Хантер сощурился ещё сильнее. Уголок его рта, пересечённый шрамом, задёргался, когда он хрипло проговорил:
- Думаешь, ты сможешь меня обвести вокруг пальца? Думаешь, если я не учился в Хогвартсе, так меня всякий может нагреть и обмануть? Хер тебе! – Он снова шагнул вперёд, выхватывая из-за пояса зазубренный нож и прижимая кончик к животу Ремуса. – Запомни: кто меня обманет, узнает цвет собственных кишок!
- Я не обману тебя, – спокойно сказал Ремус, глядя ему в глаза. – Я пообещал тебе помочь, Джерри. И помогу.
- Ты уж постарайся, – прошипел Хантер, прежде чем уйти.
7 ноября 1981 года. 18:30
Каждый раз, когда у Норы Томас становилось тяжело на душе, она ставила пластинку рок-оперы «Иисус Христос – суперзвезда» и перематывала до начала партии Марии Магдалины.
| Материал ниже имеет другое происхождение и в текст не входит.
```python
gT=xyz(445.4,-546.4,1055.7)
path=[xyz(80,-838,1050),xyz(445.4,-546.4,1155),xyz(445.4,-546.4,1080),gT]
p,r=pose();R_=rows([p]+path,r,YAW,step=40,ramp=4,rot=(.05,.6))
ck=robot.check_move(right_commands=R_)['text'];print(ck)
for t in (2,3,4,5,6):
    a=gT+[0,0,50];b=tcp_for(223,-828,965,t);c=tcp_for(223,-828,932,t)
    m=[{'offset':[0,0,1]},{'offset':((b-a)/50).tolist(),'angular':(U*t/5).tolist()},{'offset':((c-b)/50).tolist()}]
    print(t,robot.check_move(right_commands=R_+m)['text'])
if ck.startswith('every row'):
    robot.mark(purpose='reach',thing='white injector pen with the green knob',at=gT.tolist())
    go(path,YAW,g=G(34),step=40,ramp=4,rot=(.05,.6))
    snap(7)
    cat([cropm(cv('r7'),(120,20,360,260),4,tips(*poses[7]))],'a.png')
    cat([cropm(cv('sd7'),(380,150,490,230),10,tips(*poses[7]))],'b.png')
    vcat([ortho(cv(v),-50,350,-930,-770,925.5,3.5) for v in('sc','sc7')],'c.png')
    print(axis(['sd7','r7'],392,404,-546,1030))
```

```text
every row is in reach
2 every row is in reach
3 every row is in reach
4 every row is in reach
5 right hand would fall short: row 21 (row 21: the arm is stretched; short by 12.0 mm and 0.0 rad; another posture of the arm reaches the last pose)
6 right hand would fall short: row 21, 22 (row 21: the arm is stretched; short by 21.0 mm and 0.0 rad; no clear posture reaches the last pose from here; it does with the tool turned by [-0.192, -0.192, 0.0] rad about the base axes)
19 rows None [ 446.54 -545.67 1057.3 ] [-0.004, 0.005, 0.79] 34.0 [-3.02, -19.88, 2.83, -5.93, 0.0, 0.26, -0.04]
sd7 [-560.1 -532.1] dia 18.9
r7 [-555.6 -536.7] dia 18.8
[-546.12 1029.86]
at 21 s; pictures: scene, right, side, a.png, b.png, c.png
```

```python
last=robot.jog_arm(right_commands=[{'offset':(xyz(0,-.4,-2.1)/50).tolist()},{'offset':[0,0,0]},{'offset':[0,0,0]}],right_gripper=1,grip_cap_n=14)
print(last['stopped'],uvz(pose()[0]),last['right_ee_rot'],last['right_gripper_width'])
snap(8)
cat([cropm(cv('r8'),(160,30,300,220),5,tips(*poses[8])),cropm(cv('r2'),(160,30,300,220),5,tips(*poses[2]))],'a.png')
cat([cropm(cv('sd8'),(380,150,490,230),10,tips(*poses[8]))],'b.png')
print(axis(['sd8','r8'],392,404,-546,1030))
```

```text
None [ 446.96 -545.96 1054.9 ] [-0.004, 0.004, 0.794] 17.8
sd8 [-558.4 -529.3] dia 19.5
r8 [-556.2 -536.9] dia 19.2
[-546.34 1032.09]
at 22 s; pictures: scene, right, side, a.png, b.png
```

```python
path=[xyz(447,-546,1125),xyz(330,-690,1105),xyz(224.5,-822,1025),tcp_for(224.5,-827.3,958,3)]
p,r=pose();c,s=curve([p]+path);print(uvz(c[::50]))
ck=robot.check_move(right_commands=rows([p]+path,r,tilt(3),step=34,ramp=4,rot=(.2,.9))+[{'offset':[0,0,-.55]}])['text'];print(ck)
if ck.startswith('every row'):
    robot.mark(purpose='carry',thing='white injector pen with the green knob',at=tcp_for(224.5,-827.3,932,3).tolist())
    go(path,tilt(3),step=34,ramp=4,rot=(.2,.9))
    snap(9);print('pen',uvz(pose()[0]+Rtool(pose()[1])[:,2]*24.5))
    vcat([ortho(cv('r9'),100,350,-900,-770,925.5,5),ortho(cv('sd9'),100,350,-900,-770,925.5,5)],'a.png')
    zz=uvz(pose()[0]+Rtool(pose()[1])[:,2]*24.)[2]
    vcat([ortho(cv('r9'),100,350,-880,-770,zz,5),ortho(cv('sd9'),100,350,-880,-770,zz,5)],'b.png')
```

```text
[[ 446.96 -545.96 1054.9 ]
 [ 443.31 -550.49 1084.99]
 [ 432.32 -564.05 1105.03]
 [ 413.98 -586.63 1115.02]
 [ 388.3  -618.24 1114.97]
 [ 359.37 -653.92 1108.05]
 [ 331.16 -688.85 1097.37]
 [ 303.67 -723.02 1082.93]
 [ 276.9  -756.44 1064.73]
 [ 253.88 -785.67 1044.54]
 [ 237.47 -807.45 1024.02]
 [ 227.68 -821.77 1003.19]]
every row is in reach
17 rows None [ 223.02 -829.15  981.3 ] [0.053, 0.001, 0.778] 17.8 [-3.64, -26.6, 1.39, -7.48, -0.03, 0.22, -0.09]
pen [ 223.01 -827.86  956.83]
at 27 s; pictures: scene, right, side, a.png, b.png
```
Try not to get worried, try not to turn on to
Problems that upset you, oh
Don’t you know
Everything’s alright, yes, everything’s fine
Нежная мелодия и прекрасный ласковый голос Ивонн Эллиман, повторяющий успокаивающие слова, всегда наполняли сердце Норы тихой радостью и спокойствием. Слушая эту песню, она могла заниматься чем угодно – гладить маечки и ползунки для малыша Дина, протирать пыль, поливать цветы или просто стоять посреди комнаты, обхватив себя руками, закрыв глаза и плавно покачиваясь в такт мелодии – неважно, ей всегда становилось лучше. Музыка стирала всю горечь бессонных ночей, когда она плакала от тоски по мужу и злости на него же, всю печаль и усталость дней, когда она утром бежала на работу в больницу, где работала медсестрой на полставки, вечером – на курсы стенографисток, а в свободное время ухаживала за ребёнком. Она ставила пластинку, слушала песню до конца, а потом быстро останавливала проигрыватель, пока не началась другая песня Магдалины – «I don’t know how to love him». Потому что эта песня тоже звучала в тон её чувствам, и от неё всегда перехватывало дыхание от подступивших рыданий. Потому что она тоже не знала, как любить мужчину, который поступил с ней так несправедливо, не знала, как разлюбить его, и хватит ли у неё сил, чтобы когда-нибудь полюбить снова.
При этой мысли её щёки залились жарким румянцем. Она вновь задала себе вопрос: правильно ли она поступает? Джереми – её друг, они знают друг друга с самого детства. Нет ничего плохого в том, что он придёт к ней в гости. Ага, конечно. Молодой неженатый мужчина придёт в гости к разведённой женщине, вот как это выглядит на самом деле. Поэтому она до сих пор не осмелилась сказать матери о том, что в последнее время часто видится с Джереми. Вот и сегодня. Казалось бы, чего проще: подойти к телефону, набрать знакомый номер и сказать: «Мама, у меня планы на вечер, ты бы не могла посидеть с Дином?» Но нет, мама этого совершенно не поймёт. Развод дочери уже стал для неё ударом, нового она не вынесет – а точнее, сама Нора не вынесет обрушенного на неё гнева и возмущённых речей о том, что её поведение недостойно девушки из порядочной христианской семьи.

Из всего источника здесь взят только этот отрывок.